La Cour constitutionnelle de Taïwan maintient la peine de mort
La plus haute cour de Taïwan a confirmé vendredi la constitutionnalité de la peine de mort, tout en jugeant qu'elle devait être limitée à "des circonstances spéciales et exceptionnelles".
La Cour constitutionnelle avait été saisie par un groupe de condamnés à mort, auxquels s'étaient joints l'organisation Amnesty International et la Coalition mondiale contre la peine de mort.
Les demandeurs soutenaient que la peine capitale constituait une violation des droits fondamentaux protégés par la Constitution, dont le droit à la vie et le droit de ne pas subir de tortures ou d'actes cruels, inhumains ou dégradants.
Une décision de la Cour favorable aux plaignants aurait signifié l'abolition immédiate de la peine capitale dans l'île, où 35 exécutions ont eu lieu depuis la levée d'un moratoire en 2010.
Mais dans un arrêt lu en public par son président Hsu Tzong-li, la Cour a confirmé la constitutionnalité du châtiment suprême, qui à Taïwan s'exécute en tirant une balle de pistolet à hauteur du coeur, dans le dos du condamné allongé sur le ventre et sous anesthésie générale.
"Le droit à la vie doit être protégé au plus haut niveau en vertu de la Constitution. Cependant, une telle protection n'est pas absolue", a-t-elle statué.
La Cour a toutefois précisé que le champ d'application de la peine de mort "doit être limité à des circonstances spéciales et exceptionnelles".
Elle a aussi jugé que la peine de mort ne pouvait être prononcée contre les accusés atteints de troubles mentaux, "même si leur santé mentale n'a pas eu d'influence sur leur crime".
La porte-parole la présidence, Karen Kuo, a qualifié cette décision de "jalon important pour le système judiciaire taïwanais".
"Le président (Lai Ching-te)... attend avec impatience que les administrations compétentes modifient les règlements conformément au jugement afin de répondre aux valeurs de justice procédurale et de droits de l'homme", a-t-elle dit.
Trente-sept condamnés attendent actuellement dans les couloirs de la mort des prisons taïwanaises.
La dernière exécution, celle d'un homme de 53 ans condamné pour un incendie volontaire dans lequel avaient péri six personnes, remonte à avril 2020.
Les lois de l'île prévoient la peine de mort pour une cinquantaine d'infractions, dont le trafic de drogue. Dans la pratique, elle n'est désormais prononcée que dans des affaires de meurtre.
Les exécutions ont lieu sans préavis, une fois tous les recours épuisés. Depuis 2020, une loi permet au condamné d'enregistrer un message audio ou vidéo pour sa famille et d'assister à des rites religieux juste avant d'être mis à mort.

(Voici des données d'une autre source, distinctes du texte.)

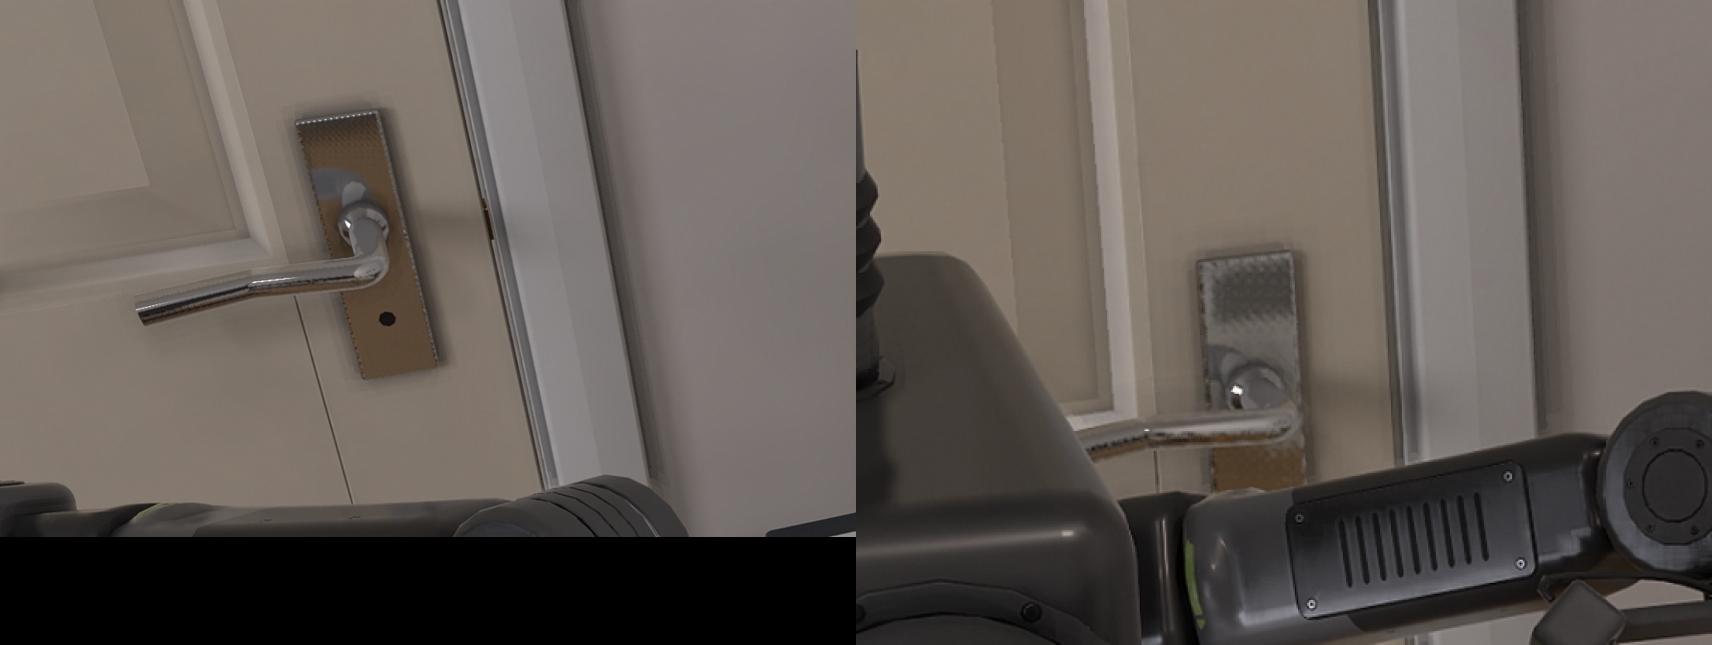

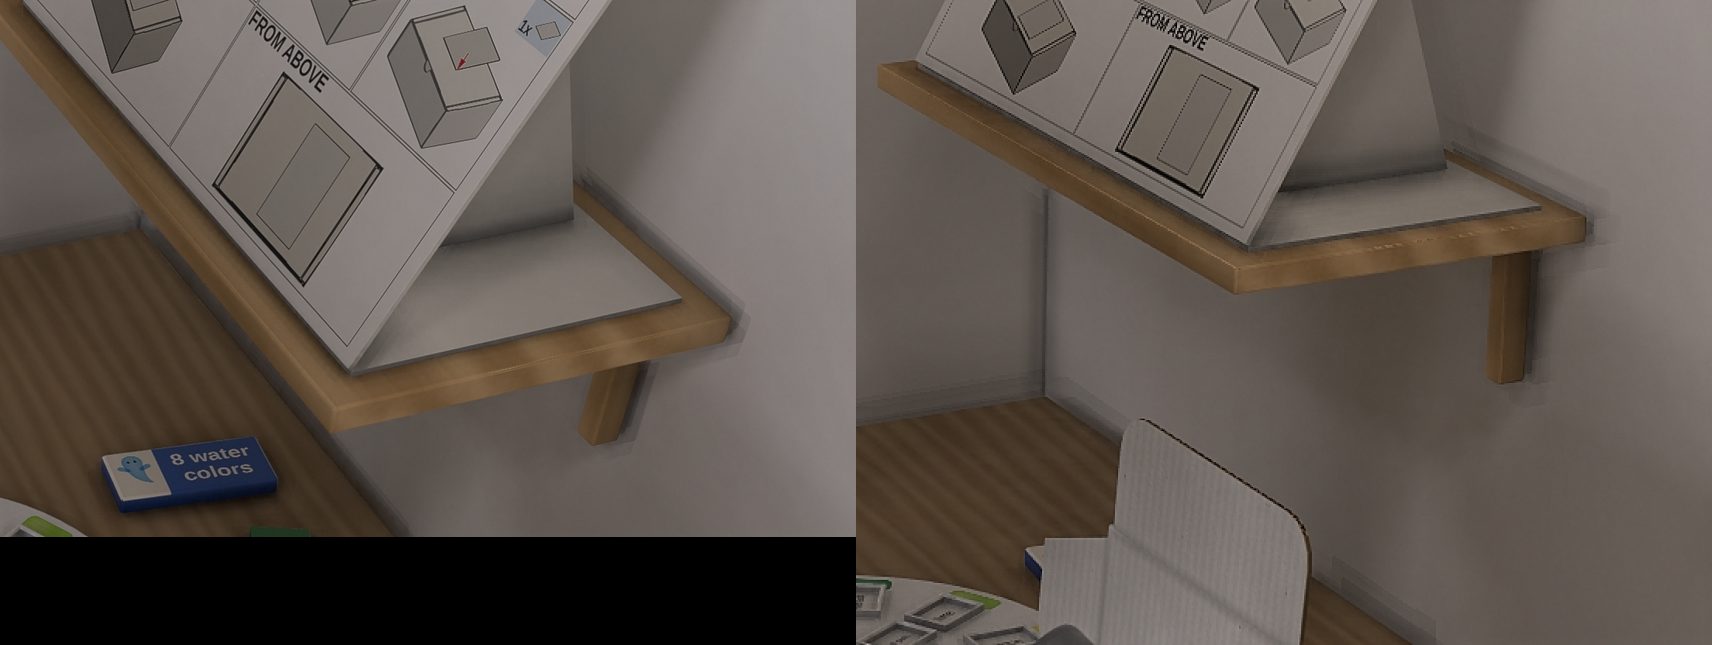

Environ 80% des Taïwanais sont favorables à la peine de mort, selon un récent sondage de l'Association chinoise des droits humains.
Un avocat de la Fondation pour la réforme de la justice, qui milite pour l'abolition de la peine de mort, a dit "regretter cette décision".
"Nous constatons que le taux de criminalité n'a pas augmenté, et en fait a même diminué ces dernières années, lorsque nous avons procédé à relativement moins d'exécutions", a déclaré vendredi M. Lin Yong.
"Nous regrettons que la cour n'ait pas déclaré la peine de mort inconstitutionnelle mais nous continuerons à oeuvrer pour aider les gens à comprendre l'importance du respect de la vie", a-t-il ajouté.